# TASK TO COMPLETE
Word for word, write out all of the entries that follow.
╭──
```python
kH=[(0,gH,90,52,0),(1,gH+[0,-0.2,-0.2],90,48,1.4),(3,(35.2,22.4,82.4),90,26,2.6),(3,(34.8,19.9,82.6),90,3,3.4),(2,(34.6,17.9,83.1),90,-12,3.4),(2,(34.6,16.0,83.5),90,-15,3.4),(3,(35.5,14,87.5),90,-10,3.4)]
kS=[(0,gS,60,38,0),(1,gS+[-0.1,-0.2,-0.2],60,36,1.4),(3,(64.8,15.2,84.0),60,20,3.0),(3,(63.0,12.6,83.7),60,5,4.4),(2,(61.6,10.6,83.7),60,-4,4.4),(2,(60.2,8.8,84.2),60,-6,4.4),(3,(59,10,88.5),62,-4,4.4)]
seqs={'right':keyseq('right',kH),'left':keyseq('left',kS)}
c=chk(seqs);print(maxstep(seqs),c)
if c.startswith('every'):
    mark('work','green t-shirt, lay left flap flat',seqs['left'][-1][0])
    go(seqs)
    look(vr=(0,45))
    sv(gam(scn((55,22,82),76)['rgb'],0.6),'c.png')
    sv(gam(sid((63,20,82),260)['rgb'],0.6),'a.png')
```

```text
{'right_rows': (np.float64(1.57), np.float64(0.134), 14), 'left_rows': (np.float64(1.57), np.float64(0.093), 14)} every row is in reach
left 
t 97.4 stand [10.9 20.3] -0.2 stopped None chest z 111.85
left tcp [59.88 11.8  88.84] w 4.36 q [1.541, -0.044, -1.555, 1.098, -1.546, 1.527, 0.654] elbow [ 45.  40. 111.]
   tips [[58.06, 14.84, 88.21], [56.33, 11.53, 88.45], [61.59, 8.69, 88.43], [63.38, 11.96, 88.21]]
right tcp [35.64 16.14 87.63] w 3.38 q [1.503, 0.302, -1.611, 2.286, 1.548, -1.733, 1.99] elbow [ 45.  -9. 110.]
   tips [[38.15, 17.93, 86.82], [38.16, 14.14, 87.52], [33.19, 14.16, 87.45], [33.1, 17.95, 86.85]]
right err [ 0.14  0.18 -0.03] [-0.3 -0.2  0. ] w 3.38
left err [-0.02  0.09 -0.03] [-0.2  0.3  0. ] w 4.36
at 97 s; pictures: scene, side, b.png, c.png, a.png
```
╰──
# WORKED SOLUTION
```python
kH=[(0,gH,90,52,0),(1,gH+[0,-0.2,-0.2],90,48,1.4),(3,(35.2,22.4,82.4),90,26,2.6),(3,(34.8,19.9,82.6),90,3,3.4),(2,(34.6,17.9,83.1),90,-12,3.4),(2,(34.6,16.0,83.5),90,-15,3.4),(3,(35.5,14,87.5),90,-10,3.4)]
kS=[(0,gS,60,38,0),(1,gS+[-0.1,-0.2,-0.2],60,36,1.4),(3,(64.8,15.2,84.0),60,20,3.0),(3,(63.0,12.6,83.7),60,5,4.4),(2,(61.6,10.6,83.7),60,-4,4.4),(2,(60.2,8.8,84.2),60,-6,4.4),(3,(59,10,88.5),62,-4,4.4)]
seqs={'right':keyseq('right',kH),'left':keyseq('left',kS)}
c=chk(seqs);print(maxstep(seqs),c)
if c.startswith('every'):
    mark('work','green t-shirt, lay left flap flat',seqs['left'][-1][0])
    go(seqs)
    look(vr=(0,45))
    sv(gam(scn((55,22,82),76)['rgb'],0.6),'c.png')
    sv(gam(sid((63,20,82),260)['rgb'],0.6),'a.png')
```

```text
{'right_rows': (np.float64(1.57), np.float64(0.134), 14), 'left_rows': (np.float64(1.57), np.float64(0.093), 14)} every row is in reach
left 
t 97.4 stand [10.9 20.3] -0.2 stopped None chest z 111.85
left tcp [59.88 11.8  88.84] w 4.36 q [1.541, -0.044, -1.555, 1.098, -1.546, 1.527, 0.654] elbow [ 45.  40. 111.]
   tips [[58.06, 14.84, 88.21], [56.33, 11.53, 88.45], [61.59, 8.69, 88.43], [63.38, 11.96, 88.21]]
right tcp [35.64 16.14 87.63] w 3.38 q [1.503, 0.302, -1.611, 2.286, 1.548, -1.733, 1.99] elbow [ 45.  -9. 110.]
   tips [[38.15, 17.93, 86.82], [38.16, 14.14, 87.52], [33.19, 14.16, 87.45], [33.1, 17.95, 86.85]]
right err [ 0.14  0.18 -0.03] [-0.3 -0.2  0. ] w 3.38
left err [-0.02  0.09 -0.03] [-0.2  0.3  0. ] w 4.36
at 97 s; pictures: scene, side, b.png, c.png, a.png
```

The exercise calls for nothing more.